Владимир Викторович уже не отстранял от участкового лица, снова вынул из-за спины дрожащие руки, как гусак вытянул тонкую шею и шипел по-гусаковски. Маленький он был, тщедушный, и, поглядев на него повнимательней, Анискин про себя улыбнулся и подумал: «Вот так всегда бывает: чем не плоше мужичонка, тем с бабой ведет себя ругательней!» Однако вслух участковый не улыбнулся, а покачал головой и сказал:
– Ты только не думай, Владимир Викторович, что мне твоя учительша пожаловалась. Ты ее оставь с краю, так как я сам ночью твой скандал слышал, когда под луной шатался… Большой был скандал, Владимир Викторович, далеко от твоего дома слышный…

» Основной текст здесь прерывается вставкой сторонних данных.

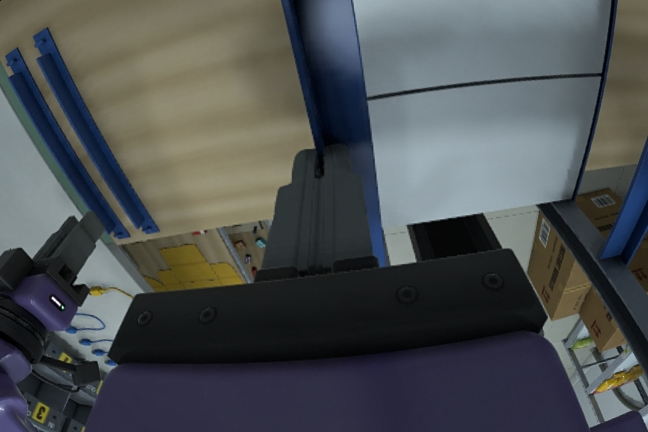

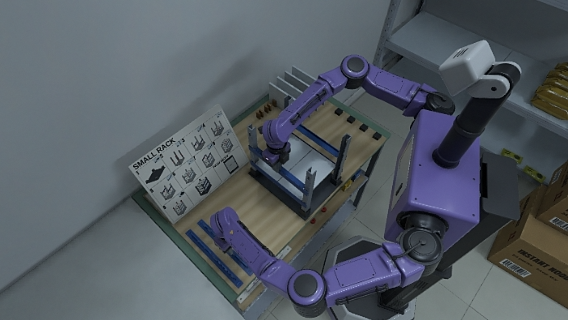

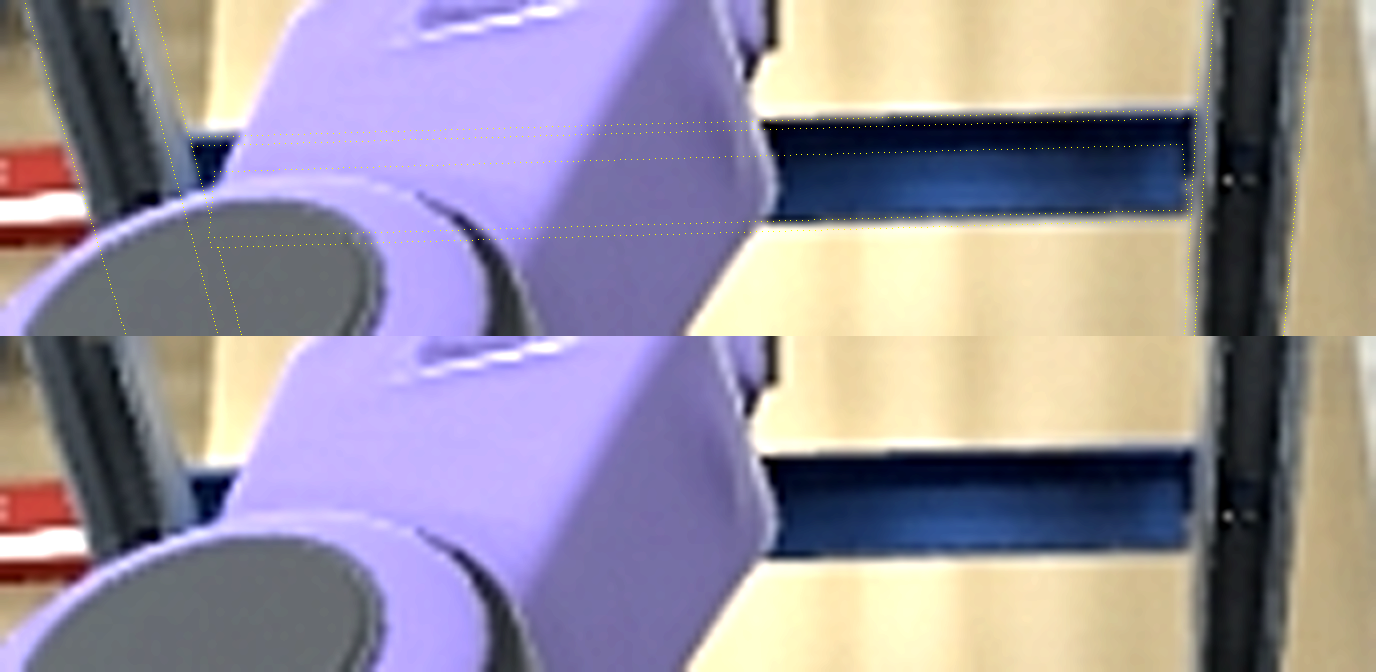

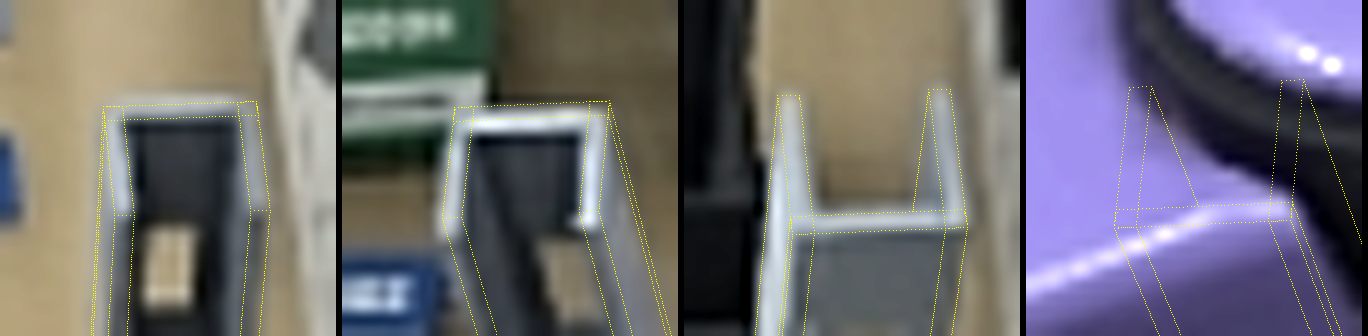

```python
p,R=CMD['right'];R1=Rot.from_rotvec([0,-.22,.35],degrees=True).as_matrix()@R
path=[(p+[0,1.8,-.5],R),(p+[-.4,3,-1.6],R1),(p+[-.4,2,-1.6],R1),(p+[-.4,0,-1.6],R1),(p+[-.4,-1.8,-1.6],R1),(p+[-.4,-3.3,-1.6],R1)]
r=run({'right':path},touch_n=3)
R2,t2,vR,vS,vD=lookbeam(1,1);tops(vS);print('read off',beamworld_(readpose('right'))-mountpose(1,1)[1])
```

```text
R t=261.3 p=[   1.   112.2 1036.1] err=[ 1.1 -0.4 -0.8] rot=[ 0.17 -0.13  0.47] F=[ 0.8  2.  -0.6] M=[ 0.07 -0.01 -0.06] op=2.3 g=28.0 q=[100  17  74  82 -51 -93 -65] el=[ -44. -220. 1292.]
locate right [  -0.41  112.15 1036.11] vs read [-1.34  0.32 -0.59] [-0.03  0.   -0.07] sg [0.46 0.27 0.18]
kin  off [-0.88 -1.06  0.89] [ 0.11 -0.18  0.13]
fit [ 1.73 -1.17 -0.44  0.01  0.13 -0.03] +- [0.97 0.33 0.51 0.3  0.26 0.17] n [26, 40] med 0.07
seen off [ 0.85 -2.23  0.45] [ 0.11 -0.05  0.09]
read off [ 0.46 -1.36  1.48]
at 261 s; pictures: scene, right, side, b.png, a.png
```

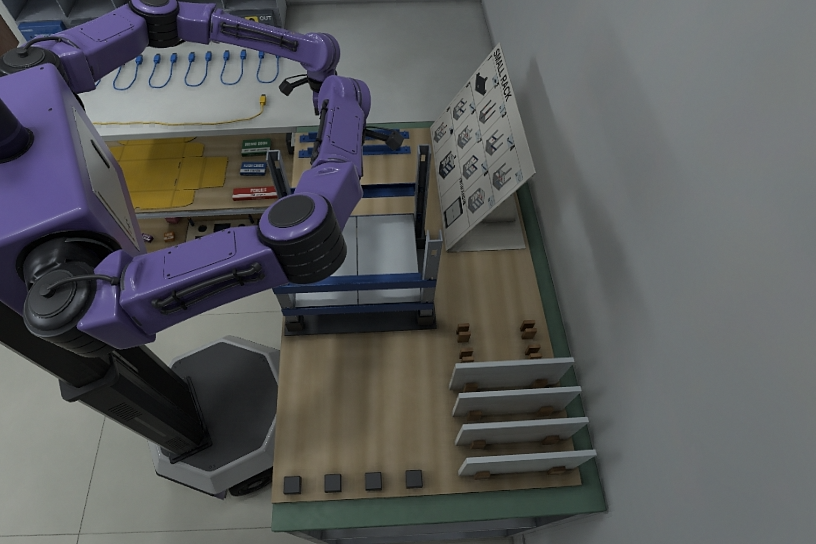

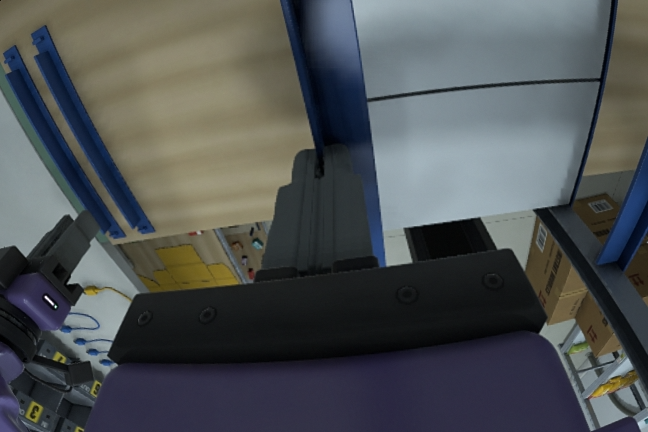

После этих слов Анискин отошел от раскрытого окна и сел на чурбачок, что был отрезан строителями от толстого бруса. Солнце освещало участкового сбоку, большой желтый квадрат лежал на его спине, и казалось, что это не солнечный блик, а желтая заплата. Он молчал, как молчал и учитель – голова у Владимира Викторовича все еще была задрана гордо, глаза прищурены, но уже на синюшные от вчерашнего перепоя щеки наползал румянец, а губы так дрожали, точно с них рвались слова.